As I have said before it’s really arrogant for me to think that I really know what is going to happen one moment to the next. I read a quote the other day that asserts “We plan. God laughs.” I don’t know if God laughs at our planning or not, but I am sure that in our finiteness and our futility we must look pretty pitiful trying to manipulate the earth and sky to do what we think we need it to do. Shoot, we must look pitiful in our attempt to even declare that we truly know what we need, yet alone try and make it all happen exactly as we have planned.

I am tired of wrestling, personally. Unfortunately in the case of wrestling my body and spirit are both willing and weak. That’s a bad combination. Maybe it’s time to surrender and just rest in the knowledge that the one thing that has really changed is my own awareness of my limitations. Again, I don’t think that is so bad, really.

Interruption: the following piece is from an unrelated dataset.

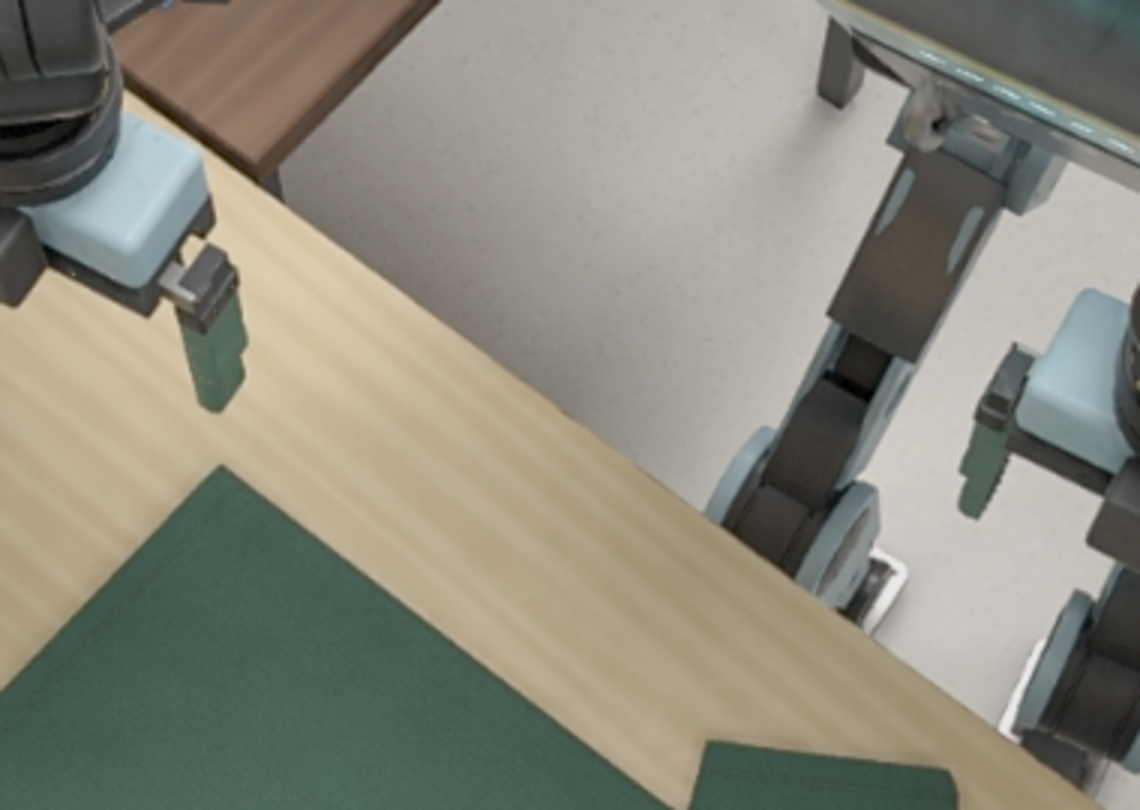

I would rather look like a fool to those who are proud, by admitting that I am limited, than proving myself a fool to everyone by insisting that my limitations have limitations.

An update on the Hooah Gang!

I finally heard from Bryan, and I talked with Mike not once, not twice, but about 5 times this weekend! Well, we didn’t actually get to finish any of our conversations yesterday. Our phone calls kept getting dropped. So, even though we had 5 different phone calls they all seemed to serve as a lesson in frustration. This morning he called back and the lines were clear and they held through the duration of the call! Yeah!

So, my first update on Bryan: How does a man who is inching toward 41 do in BCT? So far he is holding his own and doing quite well! They are now out of “total control” and he is starting to get an hour of free time in the evenings. He said that he does have a nickname, only it is not the nickname that everyone told him he would be given.

The recruiters and all of our military family and friends told him that he would be called “Pops.” He is actually being called “Father Time!” He thinks it an absolute riot! He said it also kills some of the younger guys because the one guy in their platoon who is older than dirt can do more push-ups faster than they can! It was wonderful hearing from him.

It is hard those first few weeks because it feels as if they have fallen off he face of the earth. Contact is so limited and you have no idea what is going on. When Mike was in BCT he was in Charlie Rock Company. The Company Sgt. did a wonderful job and put up a website where he published pictures each week of the training. It really helped to see pictures of Mike and what he was up to. It really alleviates some of the anxiety and the longing to see the person in BCT.

As for Mike… he is doing well too. He told me this morning when we actually got to hold a conversation that he has no real concept of time. The missions they run are at weird hours, and go on for days. When he is out working he really misses the day changes because they are so focused on what they are doing. He said he can’t believe that even with the surge and the extension that he only has one year left — implying that time is actually going by fast for him. I am glad that it is becoming a blur for him. He sounded really upbeat this morning. He has 3 days off in a row (his Company’s 2 days off and his Platoon’s 1 day off worked out to happen consecutively). His spirits sound high, his outlook positive and he was having a really good day. That, in turn, makes my morning feel all the better.

Until Mike and Bryan are home I can’t help but jump with excitement when the phone rings (sometimes a jump of anxiety when there is a lot going on in Baghdad), and look forward to seeing their handwriting on envelopes in the mail. I can’t wait to see them both again!